• Ingen resultater fundet

AGGREGATE DOMESTIC INVESTMENT BEHAVIOR IN IRAN

5. ECONOMIC DETERMINANTS OF AGGREGATE DOMESTIC INVESTMENT IN IRAN

5.2. AGGREGATE DOMESTIC INVESTMENT BEHAVIOR IN IRAN

Theoretically, investment decisions can be made either by individuals, firms, governments, or all of them. In the oil-driven economy of Iran, the government intervenes in the country’s economic life. This includes assigning a budget for capital spending as a tool for promoting investment activities.61 The government regulates the quantity of credits allocated to the economy for investment through different methods. Firstly, the government determines the credits that are to be directly distributed in its annual budgets. Secondly, it controls the supply of credits provided by the Iranian banks through a system of bank specific lending quotas (CBI, 2002). The government further sets the quantity of credits allocated for the major economic sectors including agriculture, manufacture, construction, exports and services in order to give priority to its preferred sectors. In addition, the government sets the official lending and deposit rates of return in the banking systems, which is one of the key determinants of investment according to the neoclassical theory of investment.62

Thus, the Iranian government supports investment expenditure through intervention in the financial markets.63 Such interventions have resulted in a rather rapid expansion of a system of deposit mobilization and high overdues on loans. For instance, the expansion of subsidized credits coupled with low lending real rates of return encouraged excessive lending in the country’s banking system, which resulted in as high as 25 percent growth of non-performing loans in 2010 (CBI, 2010; Shajari and Shajari, 2012).64 In addition to their lending practices, these banks take deposits; yet, a considerable part of their loanable funds is financed by the central government and the Central Bank of Iran (CBI). The latter supervises all the credit institutions and banks. Once the government approves the annual budgets, the CBI presents its credit and monetary policies to the Money and Credit Council (MCC), where the annual credit allocation to various economic sectors including the private sector is set.

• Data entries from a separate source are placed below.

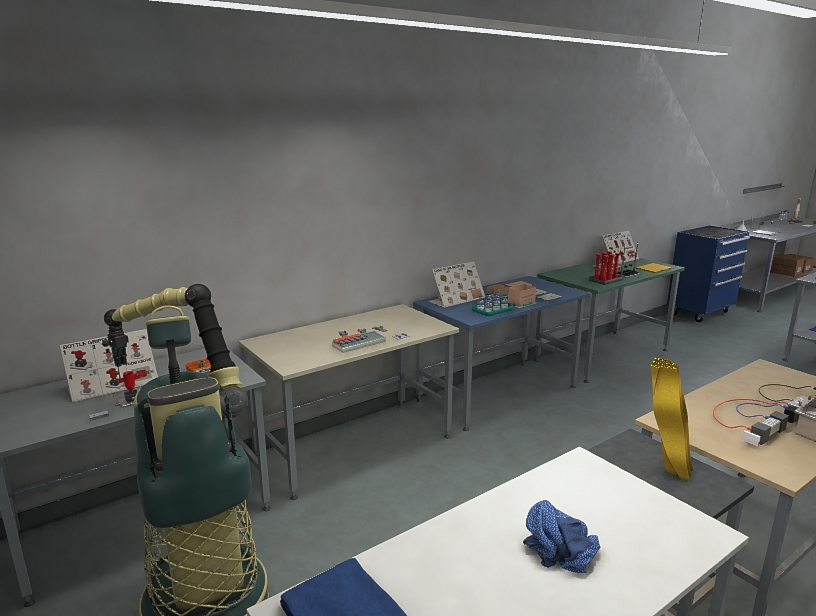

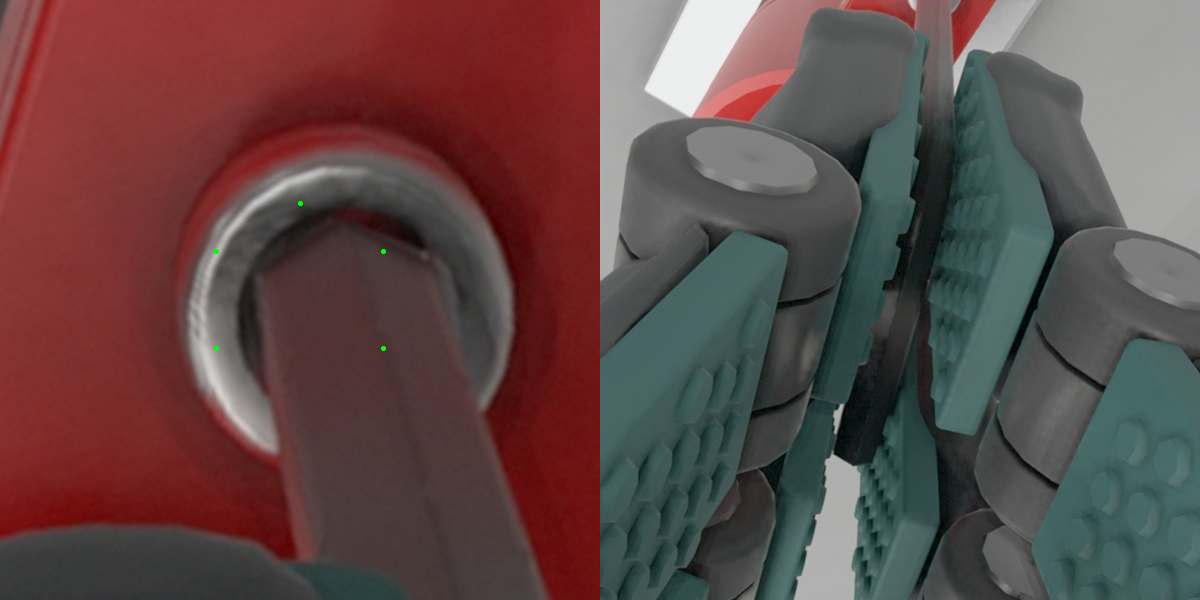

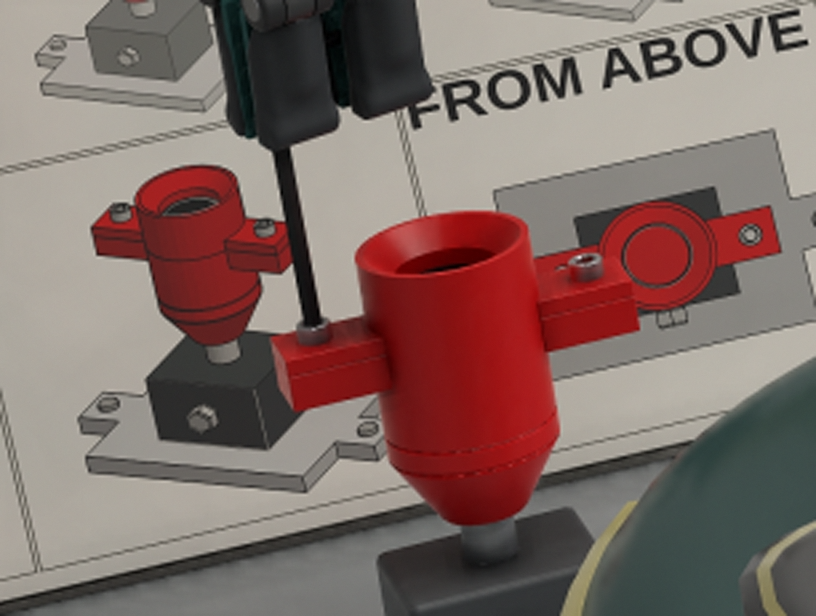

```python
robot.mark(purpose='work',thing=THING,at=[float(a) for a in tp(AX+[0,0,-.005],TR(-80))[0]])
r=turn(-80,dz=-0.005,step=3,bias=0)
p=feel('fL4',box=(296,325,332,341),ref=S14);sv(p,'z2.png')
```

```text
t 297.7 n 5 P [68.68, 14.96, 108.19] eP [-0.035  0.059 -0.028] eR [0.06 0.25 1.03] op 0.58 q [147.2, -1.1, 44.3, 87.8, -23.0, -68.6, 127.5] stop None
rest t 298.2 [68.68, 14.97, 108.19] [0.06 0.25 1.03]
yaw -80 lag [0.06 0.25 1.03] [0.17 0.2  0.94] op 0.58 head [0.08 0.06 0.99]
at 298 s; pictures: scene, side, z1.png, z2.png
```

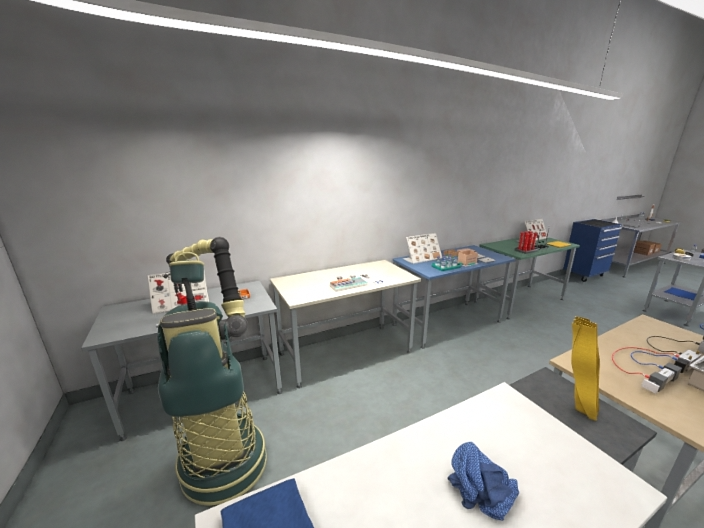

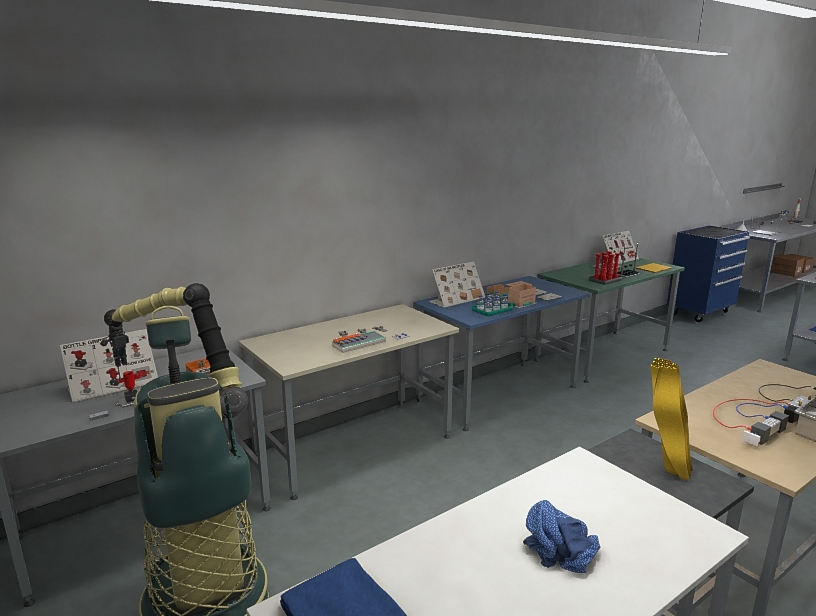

61 The budget is subject to the availability of a key source of finance, i.e. oil income. Since oil activities are under the control of the Iranian state, an essential part of the income generated in this sector accrues to the government in the form of government resource (or oil) revenues.

62 See Chapter Two (Sections 2.2 and 2.3) for a discussion on the role of the state in the process of capital accumulation and the evolution of investment institutions in Iran during the study period.

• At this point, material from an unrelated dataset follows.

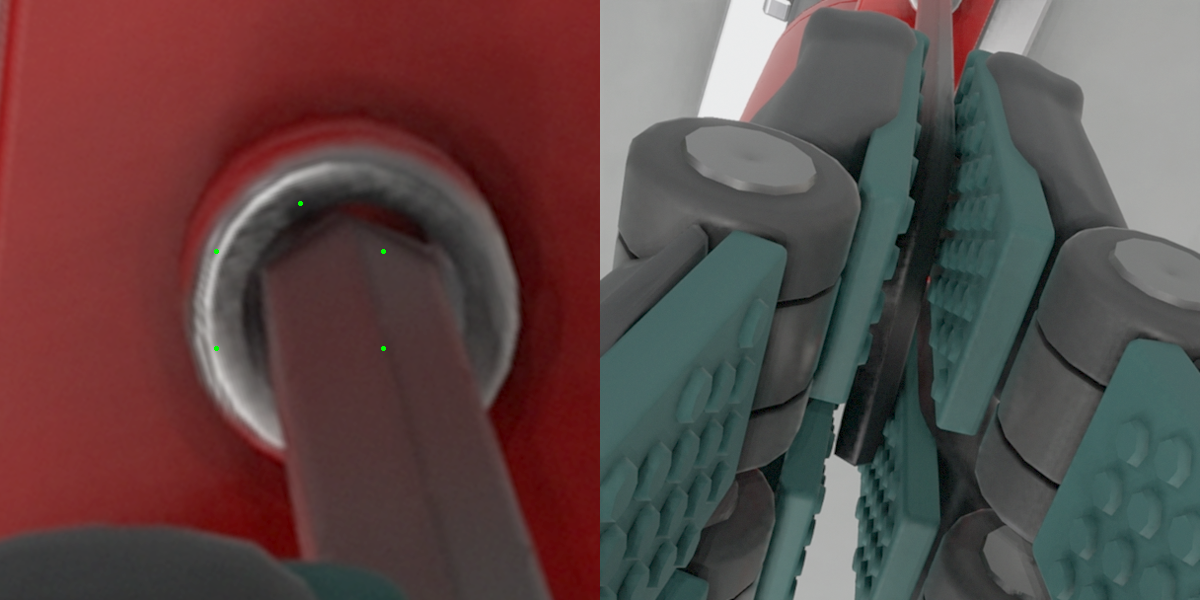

63 Although, the CBI is formally an independent institution, in practice it does not have the ability to design or conduct proactive monetary and fiscal policies. The government instead controls lending and investment activities of the banks (Jafari-Samimi, 2010; see also Chapter Two Section 2.3).

64 A non-performing loan is ‘defined as a loan that is not earning income when the bank can no longer anticipate the full payment of principal and interest which are past due by 90 days or more, or at least 90 days of interest payments have been capitalized, refinanced or delayed by agreement’ (Shajari and Shajari, 2012, p.166).

120

The lending and deposit rates are centrally administrated and change only at infrequent intervals, hence do not reflect market conditions. Due to highly persistent inflation and the deterioration of the value of the Iranian currency, these rates have been kept superficially very low with zero or negative real returns on deposit and saving accounts.65 This, in return, has discouraged savings and has adversely affected the flow of funds through the financial intermediaries and within the banking system, and so the availability of finance for investment activities.66 The unavoidable consequence of low lending rates has been excess demand for bank credits and credit rationing. Consequently, the domestic credit markets in Iran operate under tight controls and lending rates are not market-determined, making them relatively non-responsive to the changes in the economy’s inflationary pressures.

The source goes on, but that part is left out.